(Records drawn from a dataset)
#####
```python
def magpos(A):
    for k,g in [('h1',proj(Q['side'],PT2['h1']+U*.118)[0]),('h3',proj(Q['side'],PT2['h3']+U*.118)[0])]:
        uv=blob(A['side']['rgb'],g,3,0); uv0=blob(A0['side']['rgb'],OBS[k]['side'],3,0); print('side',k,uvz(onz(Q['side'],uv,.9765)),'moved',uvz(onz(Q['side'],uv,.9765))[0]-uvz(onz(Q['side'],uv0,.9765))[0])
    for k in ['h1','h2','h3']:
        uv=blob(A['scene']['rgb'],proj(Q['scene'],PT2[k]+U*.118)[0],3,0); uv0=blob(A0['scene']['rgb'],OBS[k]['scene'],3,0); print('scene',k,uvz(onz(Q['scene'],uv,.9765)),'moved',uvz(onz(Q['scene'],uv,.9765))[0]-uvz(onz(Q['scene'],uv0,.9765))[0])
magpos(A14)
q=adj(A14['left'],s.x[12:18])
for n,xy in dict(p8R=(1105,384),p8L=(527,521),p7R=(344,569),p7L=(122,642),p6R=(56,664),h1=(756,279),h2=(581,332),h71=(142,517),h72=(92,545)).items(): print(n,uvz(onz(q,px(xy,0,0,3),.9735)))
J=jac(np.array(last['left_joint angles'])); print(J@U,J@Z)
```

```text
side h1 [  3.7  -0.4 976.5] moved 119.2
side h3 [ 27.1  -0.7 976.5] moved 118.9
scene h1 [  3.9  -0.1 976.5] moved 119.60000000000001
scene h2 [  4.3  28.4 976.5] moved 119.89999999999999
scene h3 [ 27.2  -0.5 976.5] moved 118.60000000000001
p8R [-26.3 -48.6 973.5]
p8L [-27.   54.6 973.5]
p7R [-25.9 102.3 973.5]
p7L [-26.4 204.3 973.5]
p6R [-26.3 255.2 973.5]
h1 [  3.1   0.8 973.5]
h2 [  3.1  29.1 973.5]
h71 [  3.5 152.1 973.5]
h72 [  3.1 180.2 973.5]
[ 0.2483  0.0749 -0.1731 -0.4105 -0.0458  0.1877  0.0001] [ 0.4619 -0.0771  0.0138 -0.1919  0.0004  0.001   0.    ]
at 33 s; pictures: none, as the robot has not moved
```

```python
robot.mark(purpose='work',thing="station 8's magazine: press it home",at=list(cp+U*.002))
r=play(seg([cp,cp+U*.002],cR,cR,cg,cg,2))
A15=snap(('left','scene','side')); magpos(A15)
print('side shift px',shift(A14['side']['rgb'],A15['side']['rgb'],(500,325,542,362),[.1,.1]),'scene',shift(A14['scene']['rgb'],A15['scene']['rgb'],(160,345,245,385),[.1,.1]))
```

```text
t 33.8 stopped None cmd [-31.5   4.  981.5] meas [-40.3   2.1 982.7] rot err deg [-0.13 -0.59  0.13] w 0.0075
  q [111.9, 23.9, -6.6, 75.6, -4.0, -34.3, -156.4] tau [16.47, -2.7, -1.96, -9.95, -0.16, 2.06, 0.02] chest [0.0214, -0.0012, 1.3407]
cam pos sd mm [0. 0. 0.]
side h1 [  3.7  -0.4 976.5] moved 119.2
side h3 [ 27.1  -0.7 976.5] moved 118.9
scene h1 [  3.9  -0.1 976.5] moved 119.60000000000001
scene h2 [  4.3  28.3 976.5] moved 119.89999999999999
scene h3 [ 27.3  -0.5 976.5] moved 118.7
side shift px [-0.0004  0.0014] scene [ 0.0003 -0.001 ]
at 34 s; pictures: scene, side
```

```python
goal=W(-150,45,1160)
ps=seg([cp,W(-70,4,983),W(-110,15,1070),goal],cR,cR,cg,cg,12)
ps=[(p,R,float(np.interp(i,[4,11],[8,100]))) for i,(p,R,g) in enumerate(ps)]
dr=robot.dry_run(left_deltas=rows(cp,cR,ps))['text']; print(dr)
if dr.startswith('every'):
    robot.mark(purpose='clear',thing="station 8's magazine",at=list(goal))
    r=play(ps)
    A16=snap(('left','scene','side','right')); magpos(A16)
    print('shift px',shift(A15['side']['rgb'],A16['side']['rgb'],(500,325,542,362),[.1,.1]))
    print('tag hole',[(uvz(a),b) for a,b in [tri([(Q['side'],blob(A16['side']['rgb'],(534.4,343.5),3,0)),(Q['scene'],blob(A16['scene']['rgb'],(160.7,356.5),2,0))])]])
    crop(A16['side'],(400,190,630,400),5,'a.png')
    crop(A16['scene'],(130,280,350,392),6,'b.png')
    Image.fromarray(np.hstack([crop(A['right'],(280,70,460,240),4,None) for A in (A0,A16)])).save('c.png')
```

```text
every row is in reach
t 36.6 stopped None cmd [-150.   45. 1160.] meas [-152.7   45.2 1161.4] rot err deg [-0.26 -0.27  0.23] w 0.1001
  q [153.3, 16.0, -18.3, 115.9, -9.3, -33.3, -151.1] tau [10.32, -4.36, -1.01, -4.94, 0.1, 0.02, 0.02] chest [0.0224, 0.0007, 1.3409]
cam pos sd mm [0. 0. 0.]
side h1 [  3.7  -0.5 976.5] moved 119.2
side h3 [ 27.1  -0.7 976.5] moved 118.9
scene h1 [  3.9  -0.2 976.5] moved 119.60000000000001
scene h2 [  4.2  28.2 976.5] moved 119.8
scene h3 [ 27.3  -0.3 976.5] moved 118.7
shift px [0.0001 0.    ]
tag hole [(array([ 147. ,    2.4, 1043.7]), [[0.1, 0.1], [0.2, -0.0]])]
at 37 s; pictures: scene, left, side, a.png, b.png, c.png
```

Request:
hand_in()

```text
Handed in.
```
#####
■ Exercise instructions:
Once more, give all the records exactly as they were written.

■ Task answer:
```python
def magpos(A):
    for k,g in [('h1',proj(Q['side'],PT2['h1']+U*.118)[0]),('h3',proj(Q['side'],PT2['h3']+U*.118)[0])]:
        uv=blob(A['side']['rgb'],g,3,0); uv0=blob(A0['side']['rgb'],OBS[k]['side'],3,0); print('side',k,uvz(onz(Q['side'],uv,.9765)),'moved',uvz(onz(Q['side'],uv,.9765))[0]-uvz(onz(Q['side'],uv0,.9765))[0])
    for k in ['h1','h2','h3']:
        uv=blob(A['scene']['rgb'],proj(Q['scene'],PT2[k]+U*.118)[0],3,0); uv0=blob(A0['scene']['rgb'],OBS[k]['scene'],3,0); print('scene',k,uvz(onz(Q['scene'],uv,.9765)),'moved',uvz(onz(Q['scene'],uv,.9765))[0]-uvz(onz(Q['scene'],uv0,.9765))[0])
magpos(A14)
q=adj(A14['left'],s.x[12:18])
for n,xy in dict(p8R=(1105,384),p8L=(527,521),p7R=(344,569),p7L=(122,642),p6R=(56,664),h1=(756,279),h2=(581,332),h71=(142,517),h72=(92,545)).items(): print(n,uvz(onz(q,px(xy,0,0,3),.9735)))
J=jac(np.array(last['left_joint angles'])); print(J@U,J@Z)
```

```text
side h1 [  3.7  -0.4 976.5] moved 119.2
side h3 [ 27.1  -0.7 976.5] moved 118.9
scene h1 [  3.9  -0.1 976.5] moved 119.60000000000001
scene h2 [  4.3  28.4 976.5] moved 119.89999999999999
scene h3 [ 27.2  -0.5 976.5] moved 118.60000000000001
p8R [-26.3 -48.6 973.5]
p8L [-27.   54.6 973.5]
p7R [-25.9 102.3 973.5]
p7L [-26.4 204.3 973.5]
p6R [-26.3 255.2 973.5]
h1 [  3.1   0.8 973.5]
h2 [  3.1  29.1 973.5]
h71 [  3.5 152.1 973.5]
h72 [  3.1 180.2 973.5]
[ 0.2483  0.0749 -0.1731 -0.4105 -0.0458  0.1877  0.0001] [ 0.4619 -0.0771  0.0138 -0.1919  0.0004  0.001   0.    ]
at 33 s; pictures: none, as the robot has not moved
```

```python
robot.mark(purpose='work',thing="station 8's magazine: press it home",at=list(cp+U*.002))
r=play(seg([cp,cp+U*.002],cR,cR,cg,cg,2))
A15=snap(('left','scene','side')); magpos(A15)
print('side shift px',shift(A14['side']['rgb'],A15['side']['rgb'],(500,325,542,362),[.1,.1]),'scene',shift(A14['scene']['rgb'],A15['scene']['rgb'],(160,345,245,385),[.1,.1]))
```

```text
t 33.8 stopped None cmd [-31.5   4.  981.5] meas [-40.3   2.1 982.7] rot err deg [-0.13 -0.59  0.13] w 0.0075
  q [111.9, 23.9, -6.6, 75.6, -4.0, -34.3, -156.4] tau [16.47, -2.7, -1.96, -9.95, -0.16, 2.06, 0.02] chest [0.0214, -0.0012, 1.3407]
cam pos sd mm [0. 0. 0.]
side h1 [  3.7  -0.4 976.5] moved 119.2
side h3 [ 27.1  -0.7 976.5] moved 118.9
scene h1 [  3.9  -0.1 976.5] moved 119.60000000000001
scene h2 [  4.3  28.3 976.5] moved 119.89999999999999
scene h3 [ 27.3  -0.5 976.5] moved 118.7
side shift px [-0.0004  0.0014] scene [ 0.0003 -0.001 ]
at 34 s; pictures: scene, side
```

```python
goal=W(-150,45,1160)
ps=seg([cp,W(-70,4,983),W(-110,15,1070),goal],cR,cR,cg,cg,12)
ps=[(p,R,float(np.interp(i,[4,11],[8,100]))) for i,(p,R,g) in enumerate(ps)]
dr=robot.dry_run(left_deltas=rows(cp,cR,ps))['text']; print(dr)
if dr.startswith('every'):
    robot.mark(purpose='clear',thing="station 8's magazine",at=list(goal))
    r=play(ps)
    A16=snap(('left','scene','side','right')); magpos(A16)
    print('shift px',shift(A15['side']['rgb'],A16['side']['rgb'],(500,325,542,362),[.1,.1]))
    print('tag hole',[(uvz(a),b) for a,b in [tri([(Q['side'],blob(A16['side']['rgb'],(534.4,343.5),3,0)),(Q['scene'],blob(A16['scene']['rgb'],(160.7,356.5),2,0))])]])
    crop(A16['side'],(400,190,630,400),5,'a.png')
    crop(A16['scene'],(130,280,350,392),6,'b.png')
    Image.fromarray(np.hstack([crop(A['right'],(280,70,460,240),4,None) for A in (A0,A16)])).save('c.png')
```

```text
every row is in reach
t 36.6 stopped None cmd [-150.   45. 1160.] meas [-152.7   45.2 1161.4] rot err deg [-0.26 -0.27  0.23] w 0.1001
  q [153.3, 16.0, -18.3, 115.9, -9.3, -33.3, -151.1] tau [10.32, -4.36, -1.01, -4.94, 0.1, 0.02, 0.02] chest [0.0224, 0.0007, 1.3409]
cam pos sd mm [0. 0. 0.]
side h1 [  3.7  -0.5 976.5] moved 119.2
side h3 [ 27.1  -0.7 976.5] moved 118.9
scene h1 [  3.9  -0.2 976.5] moved 119.60000000000001
scene h2 [  4.2  28.2 976.5] moved 119.8
scene h3 [ 27.3  -0.3 976.5] moved 118.7
shift px [0.0001 0.    ]
tag hole [(array([ 147. ,    2.4, 1043.7]), [[0.1, 0.1], [0.2, -0.0]])]
at 37 s; pictures: scene, left, side, a.png, b.png, c.png
```

Request:
hand_in()

```text
Handed in.
```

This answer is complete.